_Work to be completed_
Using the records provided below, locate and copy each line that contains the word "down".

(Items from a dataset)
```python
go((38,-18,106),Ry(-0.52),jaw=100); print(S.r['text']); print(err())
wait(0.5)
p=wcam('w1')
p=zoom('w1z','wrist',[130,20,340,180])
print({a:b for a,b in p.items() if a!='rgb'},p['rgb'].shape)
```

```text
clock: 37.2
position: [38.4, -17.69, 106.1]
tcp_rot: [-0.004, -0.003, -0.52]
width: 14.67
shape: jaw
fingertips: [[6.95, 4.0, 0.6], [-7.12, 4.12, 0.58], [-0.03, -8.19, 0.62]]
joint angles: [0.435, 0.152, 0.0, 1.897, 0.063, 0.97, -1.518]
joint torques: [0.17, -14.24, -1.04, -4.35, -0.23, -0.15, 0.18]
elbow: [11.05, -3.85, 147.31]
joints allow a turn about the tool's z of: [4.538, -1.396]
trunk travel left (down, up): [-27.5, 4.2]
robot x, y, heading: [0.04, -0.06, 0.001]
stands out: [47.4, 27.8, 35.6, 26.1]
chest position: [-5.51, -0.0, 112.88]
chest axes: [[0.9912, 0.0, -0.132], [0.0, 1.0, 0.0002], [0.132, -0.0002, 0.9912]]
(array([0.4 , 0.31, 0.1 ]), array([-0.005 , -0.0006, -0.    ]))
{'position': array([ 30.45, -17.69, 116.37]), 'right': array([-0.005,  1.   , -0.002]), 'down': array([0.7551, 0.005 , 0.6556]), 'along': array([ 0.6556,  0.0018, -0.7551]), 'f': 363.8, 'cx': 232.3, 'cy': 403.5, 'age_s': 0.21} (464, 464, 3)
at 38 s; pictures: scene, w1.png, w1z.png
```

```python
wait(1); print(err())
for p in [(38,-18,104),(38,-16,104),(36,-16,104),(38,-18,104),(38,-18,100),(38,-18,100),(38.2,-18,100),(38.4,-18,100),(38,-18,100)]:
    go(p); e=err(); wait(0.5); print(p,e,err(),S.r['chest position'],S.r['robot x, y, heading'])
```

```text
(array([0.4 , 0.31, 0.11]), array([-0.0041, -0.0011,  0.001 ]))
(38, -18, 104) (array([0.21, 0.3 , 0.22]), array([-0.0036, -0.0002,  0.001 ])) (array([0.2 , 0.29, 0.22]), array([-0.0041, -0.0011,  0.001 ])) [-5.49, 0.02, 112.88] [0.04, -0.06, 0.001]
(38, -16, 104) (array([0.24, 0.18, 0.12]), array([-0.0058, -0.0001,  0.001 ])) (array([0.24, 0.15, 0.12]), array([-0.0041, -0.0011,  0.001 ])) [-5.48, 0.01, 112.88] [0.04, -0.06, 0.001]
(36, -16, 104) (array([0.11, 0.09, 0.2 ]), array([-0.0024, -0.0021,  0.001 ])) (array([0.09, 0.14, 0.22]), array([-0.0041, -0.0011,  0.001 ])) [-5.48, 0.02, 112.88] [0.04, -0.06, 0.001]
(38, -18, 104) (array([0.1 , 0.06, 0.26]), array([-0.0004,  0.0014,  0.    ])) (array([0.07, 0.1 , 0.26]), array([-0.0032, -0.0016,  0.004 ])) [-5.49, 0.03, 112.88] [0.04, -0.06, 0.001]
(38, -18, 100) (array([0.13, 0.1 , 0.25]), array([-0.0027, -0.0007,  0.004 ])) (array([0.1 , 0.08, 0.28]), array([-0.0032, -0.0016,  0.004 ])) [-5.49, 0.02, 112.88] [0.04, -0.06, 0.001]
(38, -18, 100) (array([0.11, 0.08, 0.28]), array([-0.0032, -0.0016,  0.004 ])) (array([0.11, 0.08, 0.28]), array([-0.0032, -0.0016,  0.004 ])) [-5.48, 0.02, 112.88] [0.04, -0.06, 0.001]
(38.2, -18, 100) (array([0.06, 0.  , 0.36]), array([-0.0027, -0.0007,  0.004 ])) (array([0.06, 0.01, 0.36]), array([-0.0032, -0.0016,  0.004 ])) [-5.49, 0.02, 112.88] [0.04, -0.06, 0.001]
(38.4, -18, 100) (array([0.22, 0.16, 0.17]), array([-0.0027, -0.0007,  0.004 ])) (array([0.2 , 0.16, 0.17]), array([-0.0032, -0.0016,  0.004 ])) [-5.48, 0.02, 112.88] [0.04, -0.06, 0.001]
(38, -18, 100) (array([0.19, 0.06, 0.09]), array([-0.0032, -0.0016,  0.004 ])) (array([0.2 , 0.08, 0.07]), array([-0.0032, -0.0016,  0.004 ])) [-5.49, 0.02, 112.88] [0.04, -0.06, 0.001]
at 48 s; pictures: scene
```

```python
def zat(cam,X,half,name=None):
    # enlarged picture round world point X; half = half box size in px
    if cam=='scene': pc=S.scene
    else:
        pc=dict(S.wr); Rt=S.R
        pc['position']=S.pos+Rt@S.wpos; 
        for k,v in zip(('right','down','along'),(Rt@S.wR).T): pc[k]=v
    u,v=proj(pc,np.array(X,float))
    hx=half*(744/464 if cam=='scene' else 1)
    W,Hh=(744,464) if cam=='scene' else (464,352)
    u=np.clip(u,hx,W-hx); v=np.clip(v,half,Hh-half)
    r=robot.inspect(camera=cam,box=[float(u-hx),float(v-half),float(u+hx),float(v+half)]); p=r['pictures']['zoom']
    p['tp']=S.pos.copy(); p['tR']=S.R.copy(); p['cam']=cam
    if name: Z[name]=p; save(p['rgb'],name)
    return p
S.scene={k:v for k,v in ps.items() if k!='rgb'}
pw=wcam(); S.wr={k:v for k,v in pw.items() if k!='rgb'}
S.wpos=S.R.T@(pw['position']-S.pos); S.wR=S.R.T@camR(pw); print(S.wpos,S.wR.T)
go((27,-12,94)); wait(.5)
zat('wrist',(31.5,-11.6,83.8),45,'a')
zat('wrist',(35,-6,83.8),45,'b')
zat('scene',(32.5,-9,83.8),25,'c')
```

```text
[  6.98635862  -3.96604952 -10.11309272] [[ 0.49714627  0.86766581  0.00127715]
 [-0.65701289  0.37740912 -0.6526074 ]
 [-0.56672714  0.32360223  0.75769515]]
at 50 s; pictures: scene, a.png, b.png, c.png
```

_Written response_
trunk travel left (down, up): [-27.5, 4.2]
{'position': array([ 30.45, -17.69, 116.37]), 'right': array([-0.005,  1.   , -0.002]), 'down': array([0.7551, 0.005 , 0.6556]), 'along': array([ 0.6556,  0.0018, -0.7551]), 'f': 363.8, 'cx': 232.3, 'cy': 403.5, 'age_s': 0.21} (464, 464, 3)
        for k,v in zip(('right','down','along'),(Rt@S.wR).T): pc[k]=v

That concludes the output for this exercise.